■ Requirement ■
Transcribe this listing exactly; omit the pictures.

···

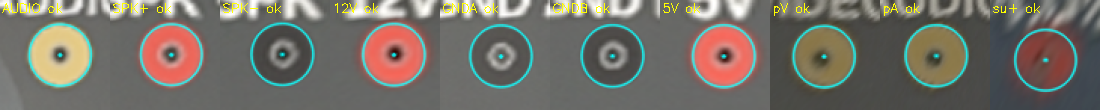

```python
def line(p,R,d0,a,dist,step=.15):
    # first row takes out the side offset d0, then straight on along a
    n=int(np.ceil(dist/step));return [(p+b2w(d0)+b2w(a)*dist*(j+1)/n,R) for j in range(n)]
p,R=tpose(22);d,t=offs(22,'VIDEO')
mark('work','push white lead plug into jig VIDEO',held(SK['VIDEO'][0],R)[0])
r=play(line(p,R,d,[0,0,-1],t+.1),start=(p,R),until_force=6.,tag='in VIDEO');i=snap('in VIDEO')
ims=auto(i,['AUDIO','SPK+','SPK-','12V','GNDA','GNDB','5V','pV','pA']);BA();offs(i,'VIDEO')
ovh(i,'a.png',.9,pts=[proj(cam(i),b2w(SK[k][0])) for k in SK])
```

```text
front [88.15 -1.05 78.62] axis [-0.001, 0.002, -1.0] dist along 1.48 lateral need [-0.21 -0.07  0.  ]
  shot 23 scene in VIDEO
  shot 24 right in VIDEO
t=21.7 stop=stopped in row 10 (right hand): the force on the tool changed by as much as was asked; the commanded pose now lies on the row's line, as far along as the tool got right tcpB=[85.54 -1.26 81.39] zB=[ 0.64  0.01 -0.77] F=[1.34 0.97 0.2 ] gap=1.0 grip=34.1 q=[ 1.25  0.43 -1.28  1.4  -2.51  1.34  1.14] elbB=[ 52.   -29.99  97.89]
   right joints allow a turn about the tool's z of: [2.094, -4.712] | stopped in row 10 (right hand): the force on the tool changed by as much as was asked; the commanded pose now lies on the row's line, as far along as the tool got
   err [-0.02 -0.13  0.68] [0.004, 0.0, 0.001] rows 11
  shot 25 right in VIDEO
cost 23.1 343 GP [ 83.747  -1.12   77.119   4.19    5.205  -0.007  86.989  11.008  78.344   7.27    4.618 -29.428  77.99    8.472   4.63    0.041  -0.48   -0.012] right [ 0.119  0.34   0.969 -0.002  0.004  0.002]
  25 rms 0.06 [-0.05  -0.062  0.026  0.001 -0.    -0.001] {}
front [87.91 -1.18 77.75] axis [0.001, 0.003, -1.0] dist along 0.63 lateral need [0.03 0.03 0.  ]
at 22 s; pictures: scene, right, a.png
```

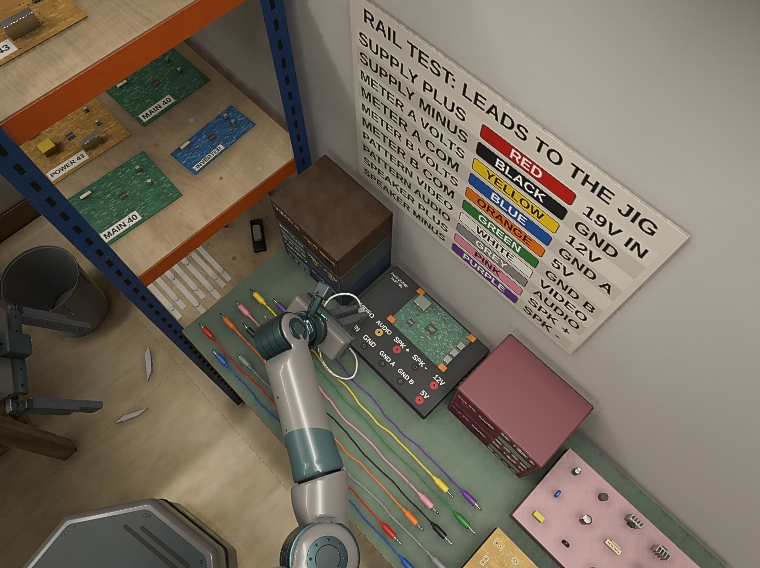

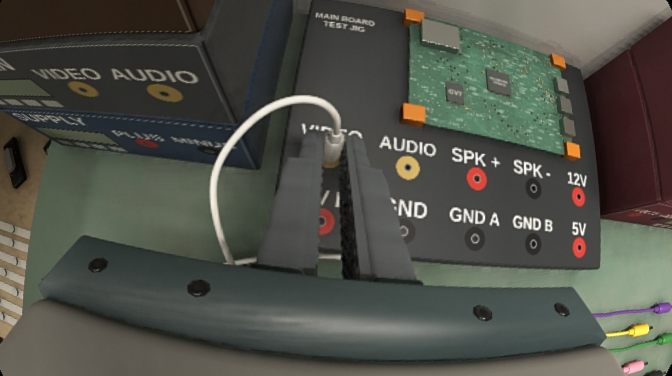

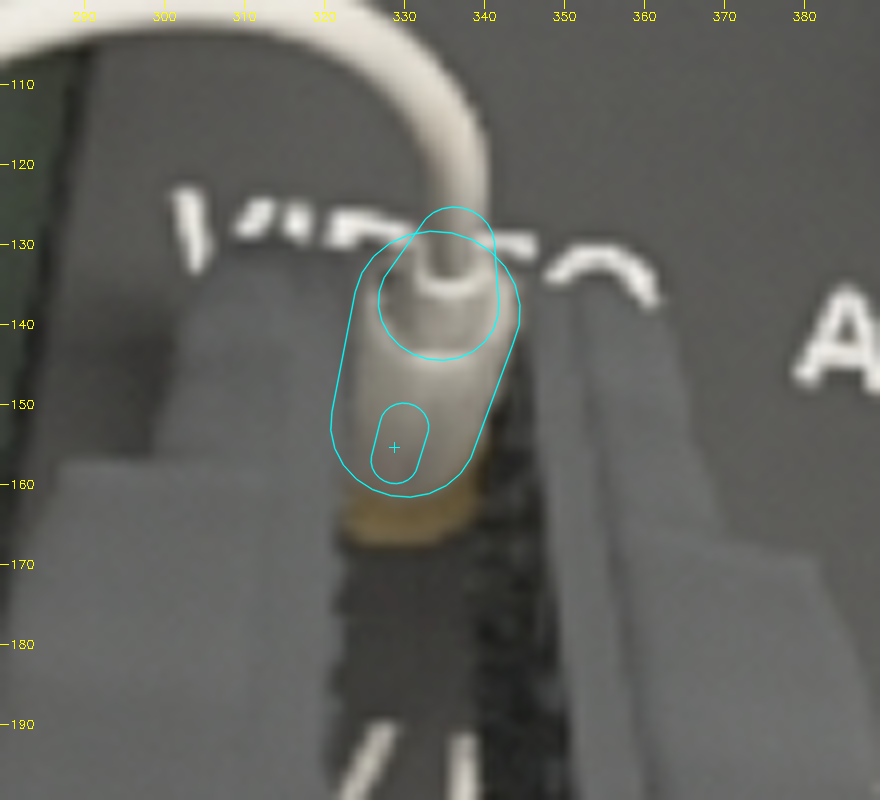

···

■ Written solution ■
```python
def line(p,R,d0,a,dist,step=.15):
    # first row takes out the side offset d0, then straight on along a
    n=int(np.ceil(dist/step));return [(p+b2w(d0)+b2w(a)*dist*(j+1)/n,R) for j in range(n)]
p,R=tpose(22);d,t=offs(22,'VIDEO')
mark('work','push white lead plug into jig VIDEO',held(SK['VIDEO'][0],R)[0])
r=play(line(p,R,d,[0,0,-1],t+.1),start=(p,R),until_force=6.,tag='in VIDEO');i=snap('in VIDEO')
ims=auto(i,['AUDIO','SPK+','SPK-','12V','GNDA','GNDB','5V','pV','pA']);BA();offs(i,'VIDEO')
ovh(i,'a.png',.9,pts=[proj(cam(i),b2w(SK[k][0])) for k in SK])
```

```text
front [88.15 -1.05 78.62] axis [-0.001, 0.002, -1.0] dist along 1.48 lateral need [-0.21 -0.07  0.  ]
  shot 23 scene in VIDEO
  shot 24 right in VIDEO
t=21.7 stop=stopped in row 10 (right hand): the force on the tool changed by as much as was asked; the commanded pose now lies on the row's line, as far along as the tool got right tcpB=[85.54 -1.26 81.39] zB=[ 0.64  0.01 -0.77] F=[1.34 0.97 0.2 ] gap=1.0 grip=34.1 q=[ 1.25  0.43 -1.28  1.4  -2.51  1.34  1.14] elbB=[ 52.   -29.99  97.89]
   right joints allow a turn about the tool's z of: [2.094, -4.712] | stopped in row 10 (right hand): the force on the tool changed by as much as was asked; the commanded pose now lies on the row's line, as far along as the tool got
   err [-0.02 -0.13  0.68] [0.004, 0.0, 0.001] rows 11
  shot 25 right in VIDEO
cost 23.1 343 GP [ 83.747  -1.12   77.119   4.19    5.205  -0.007  86.989  11.008  78.344   7.27    4.618 -29.428  77.99    8.472   4.63    0.041  -0.48   -0.012] right [ 0.119  0.34   0.969 -0.002  0.004  0.002]
  25 rms 0.06 [-0.05  -0.062  0.026  0.001 -0.    -0.001] {}
front [87.91 -1.18 77.75] axis [0.001, 0.003, -1.0] dist along 0.63 lateral need [0.03 0.03 0.  ]
at 22 s; pictures: scene, right, a.png
```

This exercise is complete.